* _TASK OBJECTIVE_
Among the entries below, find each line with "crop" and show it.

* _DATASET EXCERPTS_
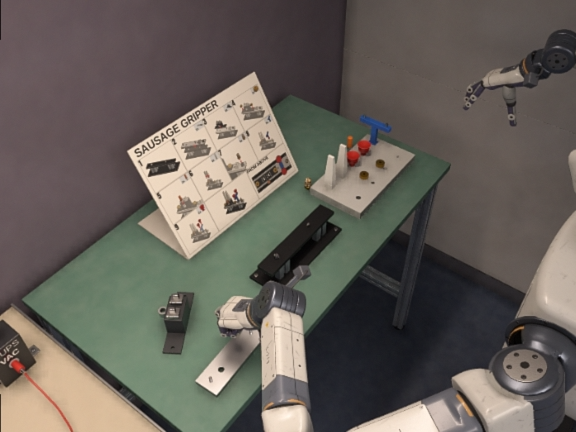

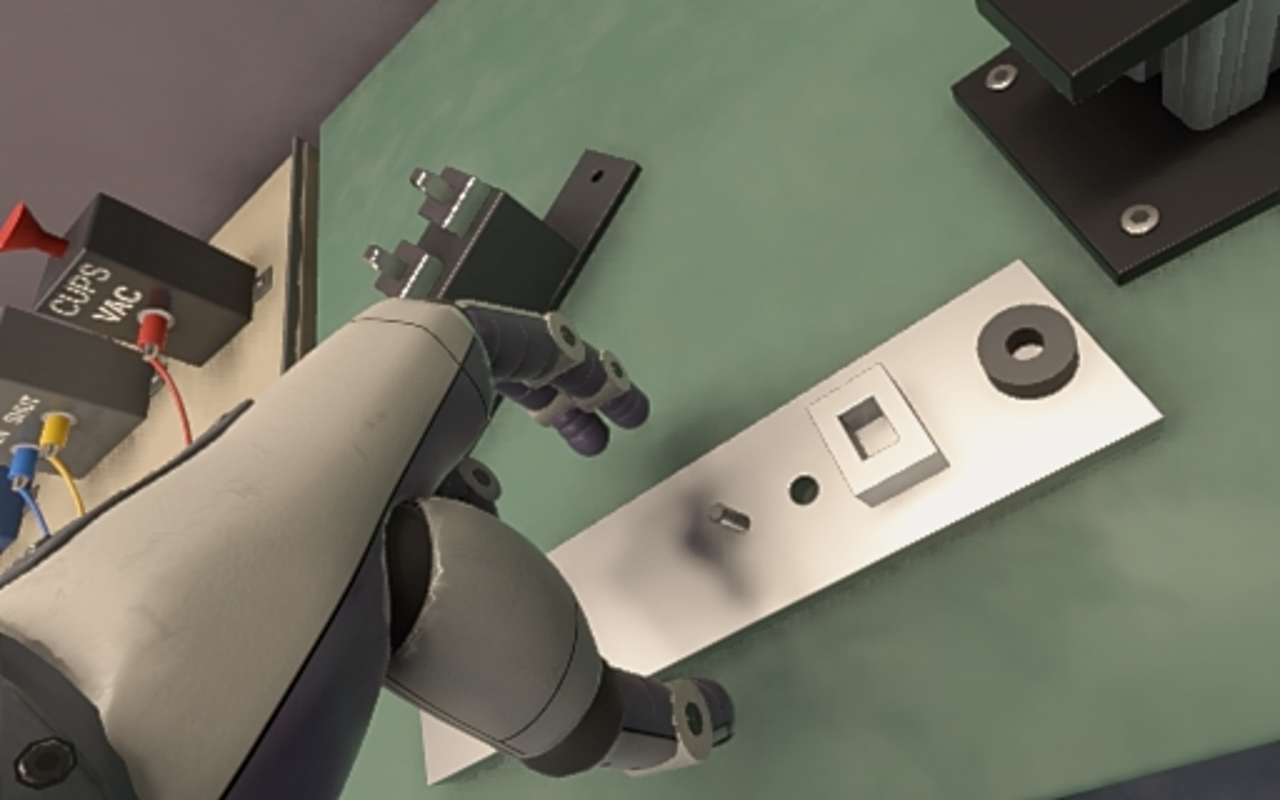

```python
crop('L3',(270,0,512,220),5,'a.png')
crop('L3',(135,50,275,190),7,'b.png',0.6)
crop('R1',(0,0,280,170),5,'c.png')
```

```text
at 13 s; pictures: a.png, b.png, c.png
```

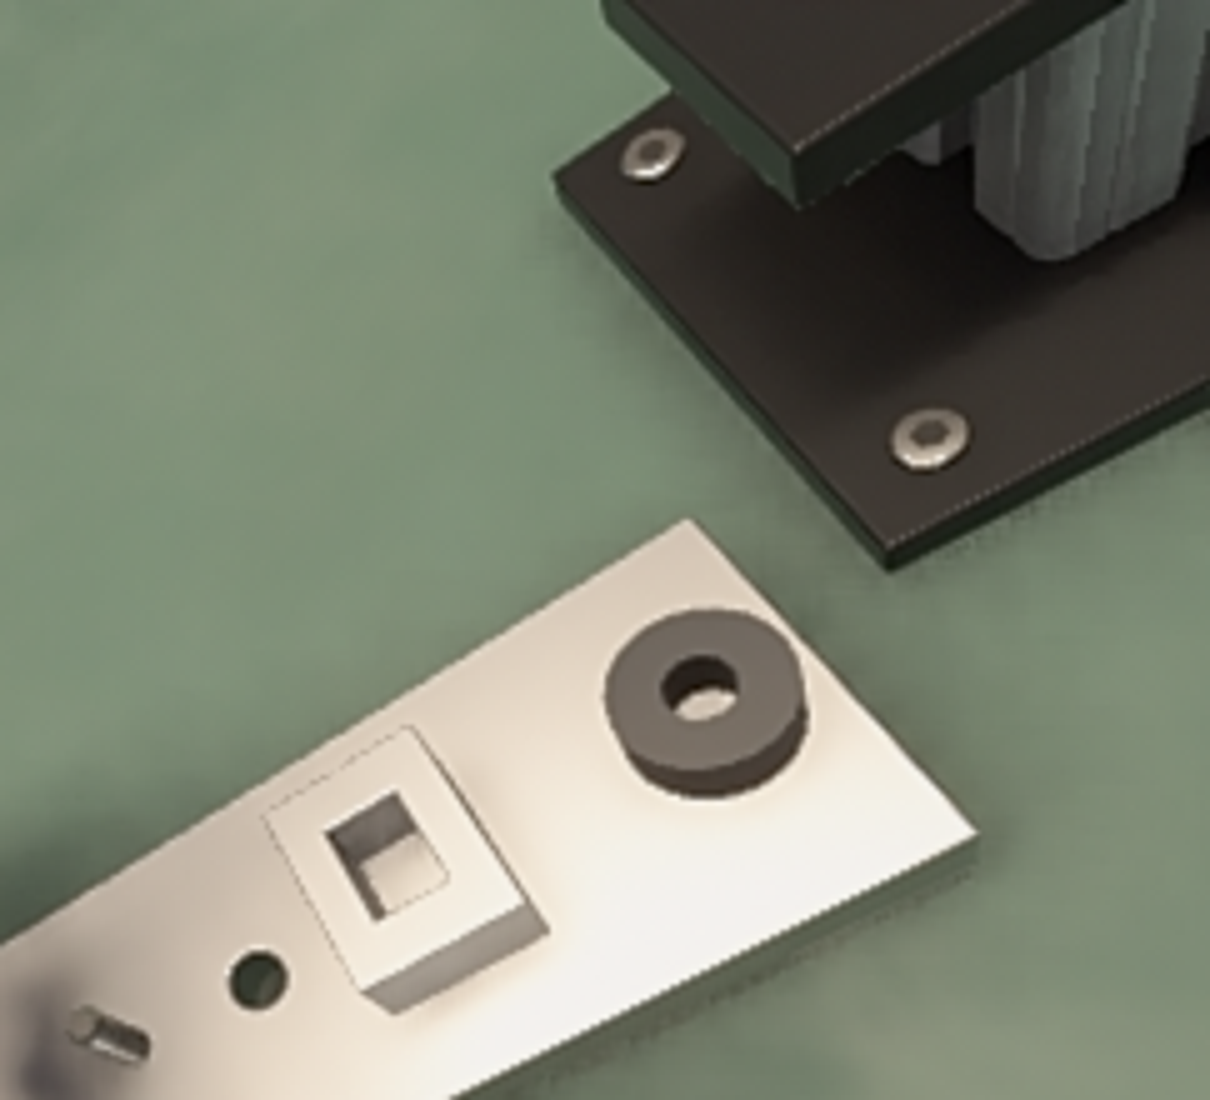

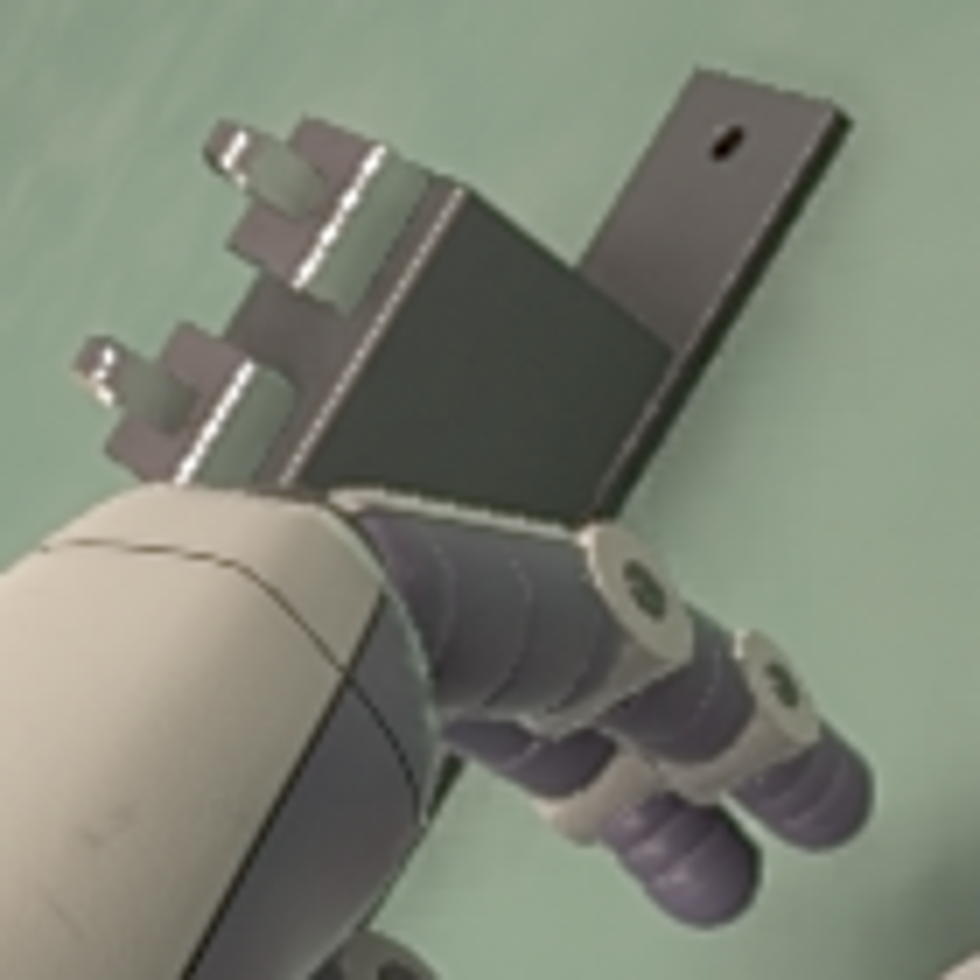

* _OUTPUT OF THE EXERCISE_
crop('L3',(270,0,512,220),5,'a.png')
crop('L3',(135,50,275,190),7,'b.png',0.6)
crop('R1',(0,0,280,170),5,'c.png')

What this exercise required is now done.